Where do I get my Phd?

And there's Joe Lunardi, the nerd who becomes ESPN's version of a porn star for the week or so leading to the NCAA Selection Committee choosing the field of 64. That guy gets more face time and ink than Paris Hilton and Britney Spears combined. I mean, you can't get away from him. There he is in Sportscenter. There he is being interviewed on another show. There he is quoted in the newspaper, online. The seer. Mr. Omniscient. The oracle. Nostradamus of College Hoopus.

What hooey.

I've got to give him credit. The guy works very, very hard for about two weeks and probably makes enough coin to take a 50-week vacation. He probably watches the tournament in Fiji.

And he probably makes much better picks than me. And that's where good 'ol Joe and I diverge. it seems the more I pay attention, the more I scrutinize the teams, the more I hunt for strengths and weaknesses, seek a perceived edge such as which team is playing closest to home, etc., the worse I do. Hell, when I lived in Slovakia and couldn't keep up, let alone never watch, college games, I picked really well. I picked Richmond over Syracuse. I picked Arizona losing to high-seeded teams twice. I picked an entire Final Four. I picked a few champions. I congratulated myself.

Then, I returned to the States, reacquainted myself with a television remote and a sofa and began watching games. And some more games. Oh, maybe some more after that. Didn't matter whether it was FSU, VCU or ASU. It was college basketball, and I enjoyed watching. I was gaining knowledge, an edge that surely would pay off well come tournament time.

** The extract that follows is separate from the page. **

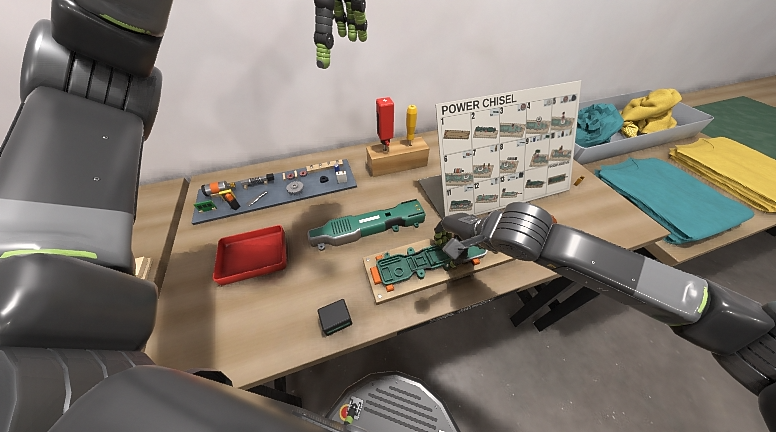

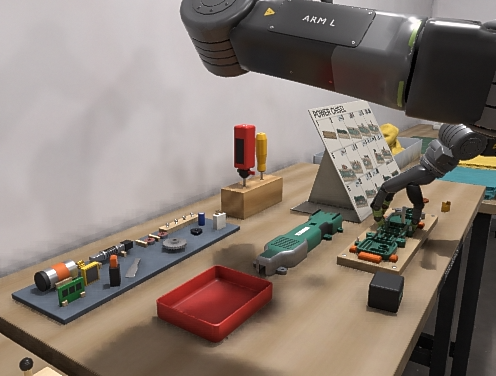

Except it hasn't. I swear I would so as well if I picked teams strictly according to some arbitary rule, such as proximity to Des Moines, or, say, Brownsville, than on ability, talent, or RPI. A colleague of mine told me today that she picked her pool based on the team jersey colors, and she won.

I know I didn't win last year. Hmmm. Blue or Red?

Saturday, March 15, 2008

I Love College Hoops

Man, I love college basketball.

I just finished watching the tail end of the North Carolina-Va. Tech semifinal game in the ACC tournament. The teams were tied in the closing seconds when UNC guard Ty Lawson's wayward running layup somehow was batted to Tyler Hansbrough, and he nailed a baseline jumper with less than a second to play. That buzzer beater comes after yesterday's amazing, incredible, stupendous play by Minnesota to defeat Indiana in the Big Ten tournament. In that game, Minnesota trailed by a point with, I think, 1.8 seconds to play and was inbounding the ball from its own baseline. The inbounds pass, thrown like a quarterback, sailed three-quarters the length of the court, was snagged by a Gopher, who hoisted it, shotput style, toward the basket. Good. End of ballgame. Wow!

And these conference tournaments are just the prelude to the NCAA Tournament, which takes this great game to another level. It's nirvana, shangri-la and heaven all rolled into one. It's Christmas in March. Some would argue it's much, much better than the real Christmas. I have no comment on that. Don't want to offend the Good One upstairs.

Anyway, there are many reasons that the NCAA Tournament is so captivating. The best teams in the field pitted in a winner-take-all tournament. Lose once, and your season is over. Maximum effort from every player on every team at every moment. Diehard fans. Diehard coaches. Jacked up players.

For me, the first weekend of the tournament is the most fun. That's when the first two rounds are played, when the field is pared from 64 teams to 16, just like that. The monumental upsets happen on this weekend. You have basketball played from coast to coast, simultaneously across four times zones. Overlapping games. Games that start at noon and don't end until well past midnight. I go bleary-eyed from watching all the matchups, to the point where the players become little more than flickering images dashing and darting across my TV screen. I watch so many images of athletes juking, alley-ooping, backdooring, picking and rolling and crossover dribbling that my eyes start to roll. I've actually gotten nauseated watching the games.

So, why do I do it? Because, man, I love college basketball. There just isn't anything like it.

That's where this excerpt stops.